Koło księgarni znajdziemy też inną ocalałą wieżę z dawnych murów miasta. Wijndragerstoren. W tej wieży jest urokliwa kawiarenka z, jak powiadają, najpiękniejszym tarasem w mieście. Znajdują się bowiem nad samą wodą. Wieża straciła swoją militarną fukcję w XVII wieku, po czym służyła różnym celom. Swoją siedzibę miał tam cech winiarski (stąd nazwa: wijndragers - nosiciele wina), była też magazynem i w końcu fabryką musztardy. Fabryka przeniosła się potem w inne miejsce, ale nadal produkuje sosy i musztardy pod nazwą De wijndragers.





Od wieży szybko dojdziemy do rynku, gdzie spotkamy Szklanego Anioła, który jest nieuzbrojoną wersją Michała Anioła i stoi na rynku od 2010 roku. Stare opowieści mówią, że dawno dawno temu w tym miejscu ponoć znajdzował się pręgież, a nieopodal był szafot, na który skazańcy maszerowali dzisiejszą uliczką Korte Ademhalingssteeg. Mówi się, że jak ktoś nie zrobił sobie zdjęcia pod aniołem to nie był w Zwolle... 



Normalna wersja Michała Anioła znajduje się tuż obok na wieży gotyckiego  Kościoła Świętego Michała. Zaś święty ten jest patronem miasta.

Tuż obok kościoła i Anioła jest anielska knajpeczka De Engel i tam właśnie zaserowowano nam iście królewskie śniadanie, które wykupiliśmy wraz z noclegiem. Nie obyło się bez heheszków, bo sery i wędlinę podano nam na sznurze przypięte spinaczami, z czego podśmiewał się pan śniadający obok razem ze swoim psem. A pies jak to pies (rasa a la mała krowa) przystawił nos do naszego "prania" i zaczął się oblizywać. Pan kilka razy musiał go wołać, zanim Pan Pies zdecydował się posłuchać. Inni a my z nimi nieźle się uchachaliśmy.

nasze śniadanko



Nie daleko od rynku jest słynna "pieprzniczka", czyli Peperbus, czyli wieża Bazyliki Matki Boskiej Wniebowziętej, która wyraźnie góruje nad całą resztą zabudowań. 






Z rynku nie daleko mamy do muzeum De Fundatie. Dla nas interesujące było ono głównie z wierzchu, bo budynek jest dosyć oryginalny i przyciągający wzrok. Na sztuce się nie znam ani za bardzo nie interesuję, więc nawet mi nie przyszło do głowy, by wchodzić do środka.



Z ciekawszych obiektów wymienić jeszcze należy bez wątpienia Sassenpoort, niegdysiejsza brama miasta.

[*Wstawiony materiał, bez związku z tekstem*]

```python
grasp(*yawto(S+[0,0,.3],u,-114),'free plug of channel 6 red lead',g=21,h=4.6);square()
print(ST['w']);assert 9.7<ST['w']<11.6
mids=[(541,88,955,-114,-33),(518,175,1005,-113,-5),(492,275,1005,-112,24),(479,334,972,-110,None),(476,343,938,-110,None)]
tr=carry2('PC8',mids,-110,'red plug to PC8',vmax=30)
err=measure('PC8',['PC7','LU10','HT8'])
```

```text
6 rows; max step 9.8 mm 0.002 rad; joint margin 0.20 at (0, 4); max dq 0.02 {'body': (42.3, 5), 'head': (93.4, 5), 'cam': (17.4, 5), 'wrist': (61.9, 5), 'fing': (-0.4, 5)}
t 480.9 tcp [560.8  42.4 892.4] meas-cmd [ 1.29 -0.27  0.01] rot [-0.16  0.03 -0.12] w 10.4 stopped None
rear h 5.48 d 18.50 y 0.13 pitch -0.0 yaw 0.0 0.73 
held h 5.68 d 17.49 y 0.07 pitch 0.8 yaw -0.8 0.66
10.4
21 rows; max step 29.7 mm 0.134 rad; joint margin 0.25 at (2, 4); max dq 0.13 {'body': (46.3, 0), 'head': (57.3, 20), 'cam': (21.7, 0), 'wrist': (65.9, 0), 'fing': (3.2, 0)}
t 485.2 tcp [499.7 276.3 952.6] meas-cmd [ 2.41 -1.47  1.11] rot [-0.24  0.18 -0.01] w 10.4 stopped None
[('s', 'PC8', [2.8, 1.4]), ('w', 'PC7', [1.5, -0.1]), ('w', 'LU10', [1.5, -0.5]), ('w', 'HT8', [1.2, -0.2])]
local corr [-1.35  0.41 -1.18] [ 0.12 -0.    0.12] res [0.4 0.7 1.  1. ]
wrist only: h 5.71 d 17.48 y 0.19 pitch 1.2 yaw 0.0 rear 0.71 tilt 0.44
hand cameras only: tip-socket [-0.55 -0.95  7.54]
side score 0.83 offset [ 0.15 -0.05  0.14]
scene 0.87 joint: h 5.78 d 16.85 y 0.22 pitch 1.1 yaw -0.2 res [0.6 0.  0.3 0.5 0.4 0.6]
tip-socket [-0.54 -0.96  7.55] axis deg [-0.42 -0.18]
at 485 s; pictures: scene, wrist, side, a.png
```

Dalej pokażę obrazki, znaczy zdjęcia z naszej wycieczki. Na koniec muszę jeszcze wspomnieć naszą podróż powrotną, bo i ta nie przebiegła wedle planu. W Zwolle wsiadłyśmy w pociąg do Rotterdamu, gdzie miałyśmy się przesiąść. W trakcie podróży poinformowano nas, że pociąg jedzie tylko do Goudy, gdyż jakiś inny pociąg się rozkraczył na torach i przejazd jest utrudniony, bo jeden tor jest zablokowany, co znaczy że tylko niektóre pociągi jadą do Rotterdamu. Ten akurat NIE JEDZIE. Następny jedzie. Następny był za godzinę.